Queria hoje lhe escrever uma carta cheia de futuro… ou mesmo: de presente. Mas devo fracassar, meu querido. Em poucos dias estaríamos nos conhecendo pessoalmente se não fosse a quarentena, a pandemia. Há poucos dias, a polícia assassinou uma criança aqui no Brasil. Negra; linda. Seu nome, Orionas, era e é: João Pedro. Ele estava já bem maior do que você, sabe? Mas ainda era só um menino… Outra criança.

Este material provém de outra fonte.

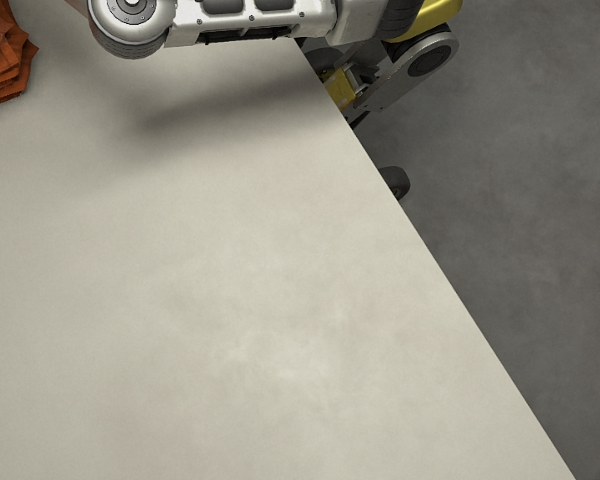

Há menos dias o ex-curador de um prêmio literário nacional – que é tido como o mais importante – negaceou as tantas mortes por Covid-19 em nosso país. Ele também debochava das pessoas na fila para um auxílio emergencial do governo neste momento, Orionas, de 600 reais a cada uma… mais ou menos 450 Złotys. E falava sobre um outro abuso: exibindo seu poder de dizer sim ou não para livros e escritores, escritoras… de um jeito parcial demais. Sabe? Projetando sua pessoa acima de outras…

E há menos dias ainda, Orionas, a polícia americana assassinou George Floyd. Um homem lindo; negro como o João Pedro. O policial ficou por cima dele, apertando seu pescoço com o joelho até à morte. Pessoas em Mineápolis, sua cidade, estão queimando muitas construções; em protestos. Na cidade de João Pedro, porém, nada se queimou ainda.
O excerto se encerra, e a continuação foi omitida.